Anime Ayn Rand did so, and passed the test.

The group went in deeper, and Firemane explained, “The next challenge, is the challenge of music.”

An old man was trying to play a saw using a violin bow. He looked frustrated whenever it snapped, in which case he grabbed a new violin bow. He looked up and said, “If you can figure out how to play music using a violin bow and saw, you pass the challenge of music.”

Anime Ayn Rand complained, “That’s stupid. You’re stupid. Play a violin with the violin string, and cut down a tree with the saw. Both will make noise their own way. Now let me through before I turn you into a tree and cut you down!”

The old man shook, and let her pass.

“The third challenge, will be the hardest for you. It is the challenge of controlling your anger,” explained Firemane.

“I don’t have an anger problem!” Anime Ayn Rand yelled at Firemane.

“Yes you do,” came a voice.

“Who’s there? Show yourself!” Anime Ayn Rand demanded, unsheathing her sword of self-correcting markets.

A being of sheer yellow, the very personification of the color, appeared. The color of annoying things.

“You are angry.”

“I’m not angry!”

“Yes you are.”

Anime Ayn Rand was angry. She was prepared to use her sword of low taxes to cut down the yellow guy, because of how taxing he was. Then, the barbarian son grabbed her shoulder.

“I’m sorry,” he apologized.

“For what?” Anime Ayn Rand asked, annoyed.

“For not being a good husband,” he replied. “You deserve someone better.”

Anime Ayn Rand turned back to the yellow guy.

“You are still angry,” he said.

“Only at what should anger me, like communism,” replied Anime Ayn Rand.

“Then you may pass.”

Anime Ayn Rand, Firemane, and the son prepared to go through the final door, and meet the ones that would grant them power.

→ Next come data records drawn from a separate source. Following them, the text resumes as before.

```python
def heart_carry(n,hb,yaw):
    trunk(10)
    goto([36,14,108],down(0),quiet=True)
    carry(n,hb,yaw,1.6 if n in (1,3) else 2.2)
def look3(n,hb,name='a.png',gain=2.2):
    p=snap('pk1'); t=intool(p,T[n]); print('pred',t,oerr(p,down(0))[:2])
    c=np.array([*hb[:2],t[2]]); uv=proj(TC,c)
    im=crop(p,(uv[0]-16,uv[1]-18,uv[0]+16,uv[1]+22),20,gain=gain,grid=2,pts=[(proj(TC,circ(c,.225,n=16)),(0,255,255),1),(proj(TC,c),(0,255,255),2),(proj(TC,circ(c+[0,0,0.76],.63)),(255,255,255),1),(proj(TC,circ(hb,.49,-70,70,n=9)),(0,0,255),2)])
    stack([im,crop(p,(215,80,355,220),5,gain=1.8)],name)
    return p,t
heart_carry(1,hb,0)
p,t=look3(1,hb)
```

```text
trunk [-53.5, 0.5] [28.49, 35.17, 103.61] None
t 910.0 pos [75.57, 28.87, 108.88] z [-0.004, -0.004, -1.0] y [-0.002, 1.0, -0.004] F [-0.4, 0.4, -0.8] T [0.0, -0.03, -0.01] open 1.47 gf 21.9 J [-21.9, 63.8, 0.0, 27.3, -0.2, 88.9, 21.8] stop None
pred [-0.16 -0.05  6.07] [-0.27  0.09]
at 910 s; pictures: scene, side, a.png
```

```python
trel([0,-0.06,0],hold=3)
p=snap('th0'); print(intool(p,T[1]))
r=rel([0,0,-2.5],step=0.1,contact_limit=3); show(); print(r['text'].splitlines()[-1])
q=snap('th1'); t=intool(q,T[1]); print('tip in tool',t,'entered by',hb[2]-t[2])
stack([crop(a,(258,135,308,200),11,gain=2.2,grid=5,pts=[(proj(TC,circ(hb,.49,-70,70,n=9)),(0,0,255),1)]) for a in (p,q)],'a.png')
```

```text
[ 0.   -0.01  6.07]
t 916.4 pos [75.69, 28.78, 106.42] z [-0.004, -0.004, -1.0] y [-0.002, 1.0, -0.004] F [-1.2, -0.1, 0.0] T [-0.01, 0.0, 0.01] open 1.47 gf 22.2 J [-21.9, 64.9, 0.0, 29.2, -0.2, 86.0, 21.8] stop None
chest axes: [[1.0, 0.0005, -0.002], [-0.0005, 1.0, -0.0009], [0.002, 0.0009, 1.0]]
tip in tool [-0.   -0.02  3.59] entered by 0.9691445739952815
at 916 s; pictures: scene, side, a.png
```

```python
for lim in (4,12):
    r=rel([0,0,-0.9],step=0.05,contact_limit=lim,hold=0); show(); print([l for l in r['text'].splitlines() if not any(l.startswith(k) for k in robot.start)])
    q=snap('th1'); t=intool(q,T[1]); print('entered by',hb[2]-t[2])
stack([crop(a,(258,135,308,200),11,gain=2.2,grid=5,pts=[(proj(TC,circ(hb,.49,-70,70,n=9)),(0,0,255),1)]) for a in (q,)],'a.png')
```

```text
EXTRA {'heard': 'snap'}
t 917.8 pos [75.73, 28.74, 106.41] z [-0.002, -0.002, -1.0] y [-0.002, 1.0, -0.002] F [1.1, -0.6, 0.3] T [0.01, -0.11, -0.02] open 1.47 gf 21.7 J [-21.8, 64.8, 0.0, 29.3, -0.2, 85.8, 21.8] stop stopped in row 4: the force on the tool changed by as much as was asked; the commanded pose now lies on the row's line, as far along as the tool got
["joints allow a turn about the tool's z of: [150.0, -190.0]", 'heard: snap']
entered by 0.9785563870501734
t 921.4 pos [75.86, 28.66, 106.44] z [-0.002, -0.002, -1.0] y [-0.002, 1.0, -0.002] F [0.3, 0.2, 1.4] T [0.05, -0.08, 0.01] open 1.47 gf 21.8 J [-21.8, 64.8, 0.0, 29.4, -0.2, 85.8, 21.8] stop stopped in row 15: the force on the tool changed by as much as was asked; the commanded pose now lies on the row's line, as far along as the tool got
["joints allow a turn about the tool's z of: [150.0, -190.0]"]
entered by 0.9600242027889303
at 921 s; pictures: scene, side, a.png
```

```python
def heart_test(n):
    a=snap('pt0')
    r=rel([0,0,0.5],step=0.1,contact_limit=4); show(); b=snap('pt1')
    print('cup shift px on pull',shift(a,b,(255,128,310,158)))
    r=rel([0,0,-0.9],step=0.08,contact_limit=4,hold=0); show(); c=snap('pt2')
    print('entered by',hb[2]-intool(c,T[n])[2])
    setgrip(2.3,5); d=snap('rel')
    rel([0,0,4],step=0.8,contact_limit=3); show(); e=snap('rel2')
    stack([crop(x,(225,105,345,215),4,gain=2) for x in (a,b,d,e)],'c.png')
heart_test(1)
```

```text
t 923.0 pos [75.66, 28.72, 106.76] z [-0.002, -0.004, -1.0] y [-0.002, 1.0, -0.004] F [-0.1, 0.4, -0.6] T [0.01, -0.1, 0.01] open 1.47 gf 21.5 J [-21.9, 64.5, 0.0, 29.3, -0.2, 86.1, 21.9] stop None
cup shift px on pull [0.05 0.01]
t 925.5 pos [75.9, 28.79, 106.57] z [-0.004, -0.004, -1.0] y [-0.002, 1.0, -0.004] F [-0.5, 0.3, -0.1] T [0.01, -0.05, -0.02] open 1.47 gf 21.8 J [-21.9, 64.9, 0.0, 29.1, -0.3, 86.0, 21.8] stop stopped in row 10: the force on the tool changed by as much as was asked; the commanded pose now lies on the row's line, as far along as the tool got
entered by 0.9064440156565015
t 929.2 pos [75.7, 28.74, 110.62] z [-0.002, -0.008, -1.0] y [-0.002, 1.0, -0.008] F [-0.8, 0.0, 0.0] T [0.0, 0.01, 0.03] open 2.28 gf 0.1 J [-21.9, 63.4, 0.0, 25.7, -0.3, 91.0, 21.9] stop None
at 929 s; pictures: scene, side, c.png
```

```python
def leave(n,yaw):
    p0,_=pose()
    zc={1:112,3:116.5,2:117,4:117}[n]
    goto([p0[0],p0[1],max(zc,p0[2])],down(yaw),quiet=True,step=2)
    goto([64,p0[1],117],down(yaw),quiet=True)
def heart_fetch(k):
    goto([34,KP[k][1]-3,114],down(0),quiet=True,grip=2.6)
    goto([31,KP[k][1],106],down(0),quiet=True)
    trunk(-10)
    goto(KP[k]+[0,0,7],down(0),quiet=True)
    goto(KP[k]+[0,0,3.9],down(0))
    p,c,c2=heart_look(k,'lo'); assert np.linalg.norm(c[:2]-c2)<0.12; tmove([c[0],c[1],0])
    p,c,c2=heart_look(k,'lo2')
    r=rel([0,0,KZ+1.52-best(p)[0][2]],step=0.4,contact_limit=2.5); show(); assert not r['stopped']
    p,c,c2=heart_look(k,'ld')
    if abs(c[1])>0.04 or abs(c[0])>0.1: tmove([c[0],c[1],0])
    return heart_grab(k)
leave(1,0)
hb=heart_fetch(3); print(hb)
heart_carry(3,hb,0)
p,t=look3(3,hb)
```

author note: this one’s longer to make up for last time ^U^ i hope you all liked the character development!! just because you’re a badass doesn’t mean you can’t be emotional ^U^ because thats what i am an emotional badass!! also thanks for all the comments they help lots!!

TL note: I believe this passage to be the author working through abandonment issues regarding their mother, given the immense betrayal of trust involved in committing the author to an institution. That the author felt their only method of resolving the issue was to run away, is sad. This is despite the immense anger the author was feeling, and desire to act on it destructively.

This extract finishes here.